McDougle conducted an initial prospective, 12-week, open-label study examining risperidone treatment in 18 children and adolescents (15 boys and 3 girls, mean age 10) with PDD,¹⁰ followed by an 8-week, double-blind, placebo-controlled study of risperidone in 100 children with autistic disorders (excluding Asperger’s disorder).¹¹ Mean dosage was 2.1 mg/d (0.75 mg to 3.5 mg/d) divided into two doses. The study examined the benefit in a relatively young cohort (Tanner stages I and II—children who have yet to complete sexual development).

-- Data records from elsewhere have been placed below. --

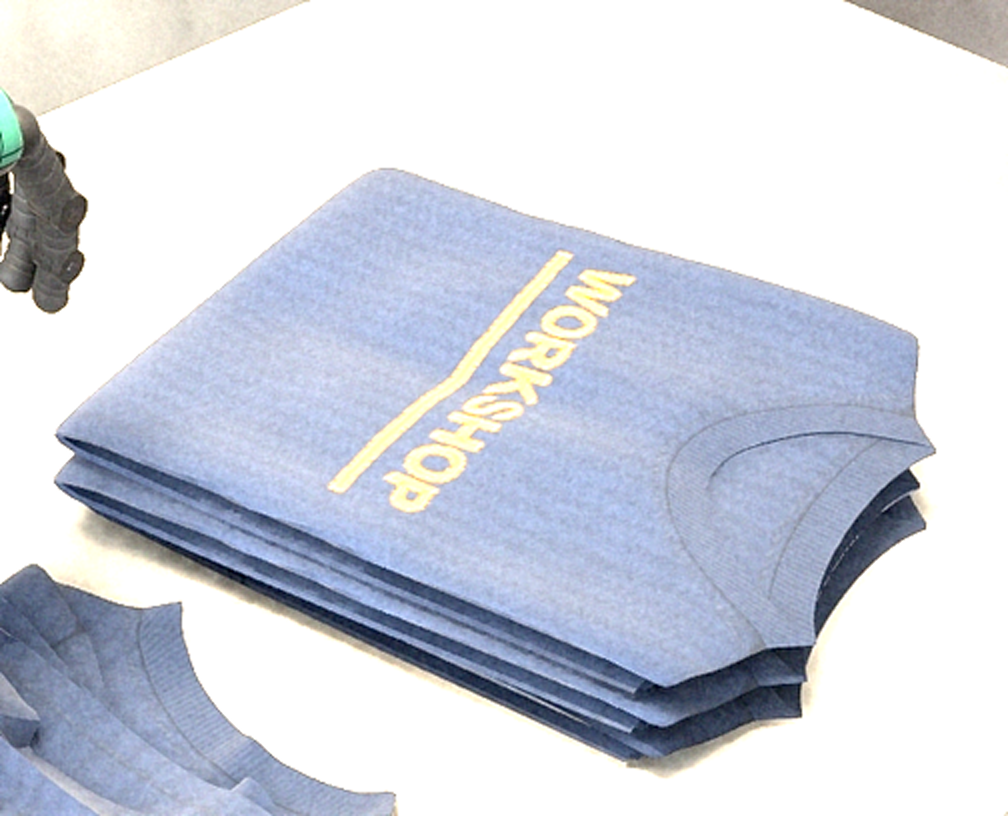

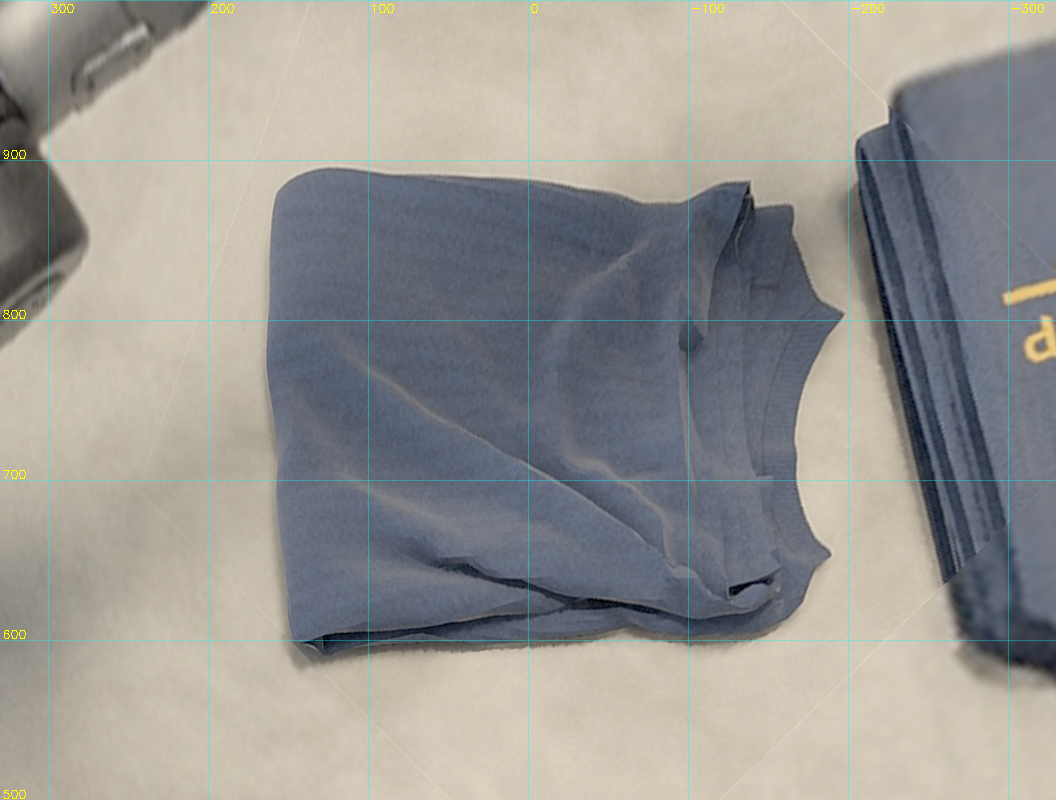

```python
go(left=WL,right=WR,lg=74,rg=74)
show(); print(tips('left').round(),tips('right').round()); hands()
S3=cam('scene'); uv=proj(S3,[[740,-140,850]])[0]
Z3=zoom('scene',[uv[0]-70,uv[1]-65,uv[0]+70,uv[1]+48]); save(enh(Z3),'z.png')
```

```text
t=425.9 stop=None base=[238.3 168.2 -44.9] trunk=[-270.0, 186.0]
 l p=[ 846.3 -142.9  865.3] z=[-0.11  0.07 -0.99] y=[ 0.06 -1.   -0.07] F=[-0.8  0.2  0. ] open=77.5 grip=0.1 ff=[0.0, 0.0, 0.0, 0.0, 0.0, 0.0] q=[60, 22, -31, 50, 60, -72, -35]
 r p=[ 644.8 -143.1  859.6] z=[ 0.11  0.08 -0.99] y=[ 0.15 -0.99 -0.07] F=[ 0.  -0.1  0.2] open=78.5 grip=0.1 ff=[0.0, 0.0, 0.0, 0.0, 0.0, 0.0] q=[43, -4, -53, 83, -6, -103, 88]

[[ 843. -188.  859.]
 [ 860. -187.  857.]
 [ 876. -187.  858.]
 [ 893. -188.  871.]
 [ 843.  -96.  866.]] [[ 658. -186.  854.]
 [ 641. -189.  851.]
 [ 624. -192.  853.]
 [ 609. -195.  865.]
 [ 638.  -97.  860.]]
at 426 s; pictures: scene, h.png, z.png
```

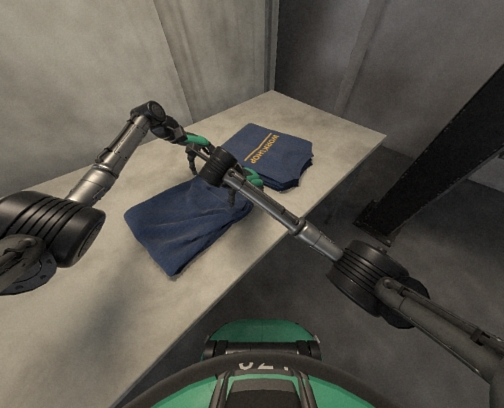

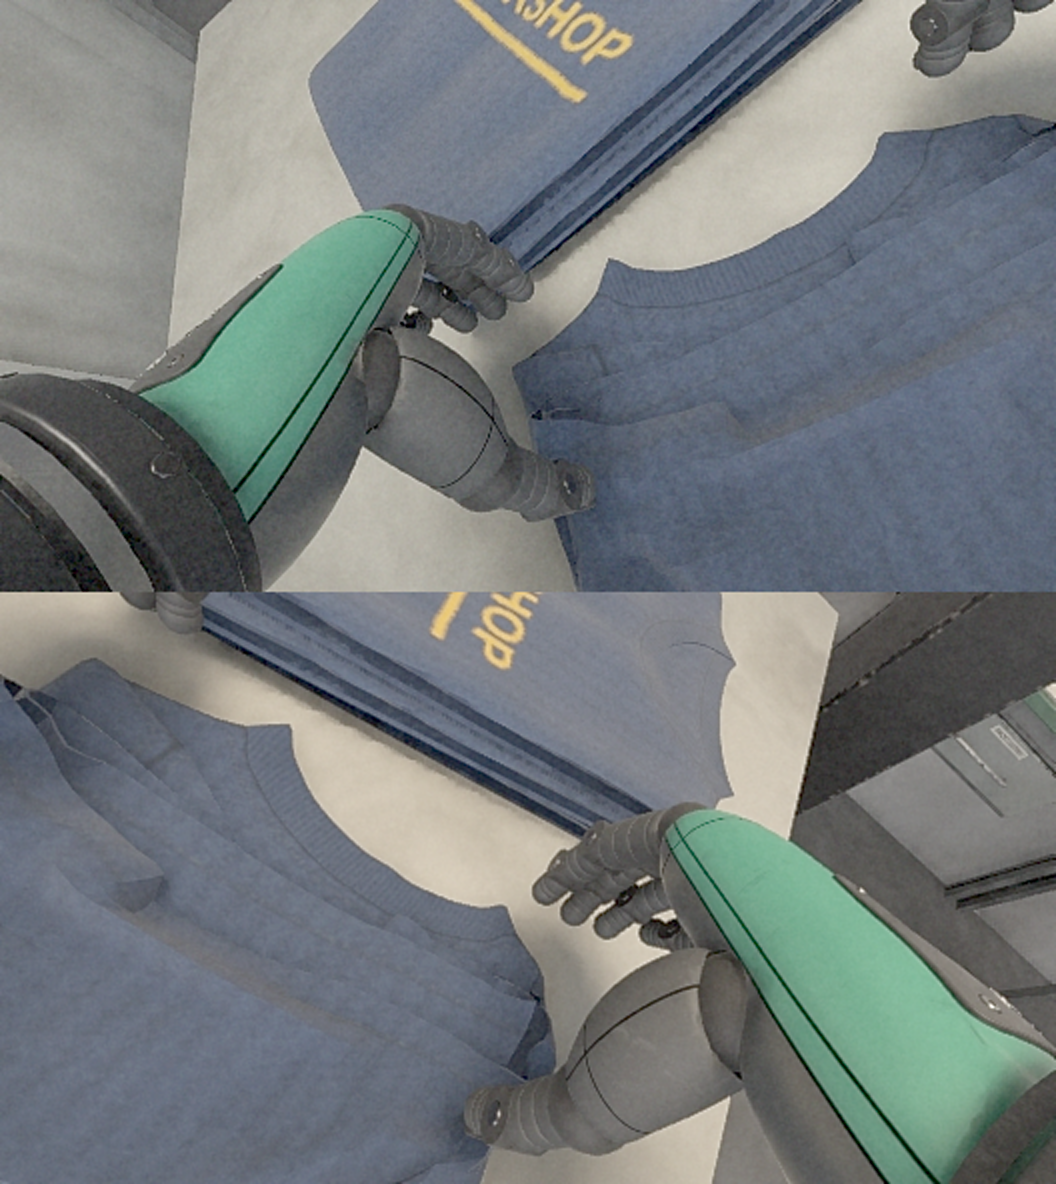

After 2 to 4 weeks of treatment, irritability improved most significantly (>25% improvement on the Aberrant Behavior Checklist), and stereotypic behavior also improved. Inappropriate speech patterns did not change. Anecdotal reports suggested that social relatedness improved, although quantitative evaluation was inconclusive. EPS, as measured by the Simpson Angus EPS score, were mild and generally seen in early treatment. Side effects included increased appetite, weight gain, decreased energy, and sedation.¹¹

Olanzapine. Most studies of olanzapine in children and adolescents with autistic disorders have been open-label:

Eight patients (four adults, ages 18 to 42, and four children, ages 5 to 17) were treated with olanzapine, mean dosage 7.8 mg/d for 12 weeks. Seven completed the study, and six were rated “much improved” or “very much improved” on the global improvement item of the Clinical Global Impression (CGI) scale. Hyperactivity, aggression, anger, and self-injurious behavior improved significantly, as did social relatedness, affectual reactions, sensory responses, and language use. The drug was well tolerated, with the most significant side effect being increased appetite and weight gain (mean increase 8.3 kg).¹²

In an open-label pilot study, 12 children with autism (mean age 8) were randomly assigned to 6 weeks of treatment with olanzapine (mean final dosage 7.9 mg/d) or haloperidol (mean final dosage 1.4 mg/d). Symptoms were reduced in both groups. Five of six children in the olanzapine group and three of six children in the haloperidol group were noted as responders, according to the CGI improvement item and the Children’s Psychiatric Rating Scale (CPRS) Autism Factor. Drowsiness and weight gain were seen with olanzapine.¹³

Similar results were obtained in another study, with significant improvements in irritability, hyperactivity, and excessive speech, as evaluated by the Aberrant Behavior Checklist.^14,15

Summary. Atypical antipsychotics appear to be effective and well tolerated in children and adolescents with autistic and developmental disorders. Double-blind, placebo-controlled studies confirm the benefit of risperidone; open-label trials likewise suggest the benefit of olanzapine. Research is limited on quetiapine and ziprasidone in this population.

Weight gain appears to be the most problematic side effect and should be monitored. Early dietary education and discussion with the patient, parents, and family can help keep weight gain to a minimum.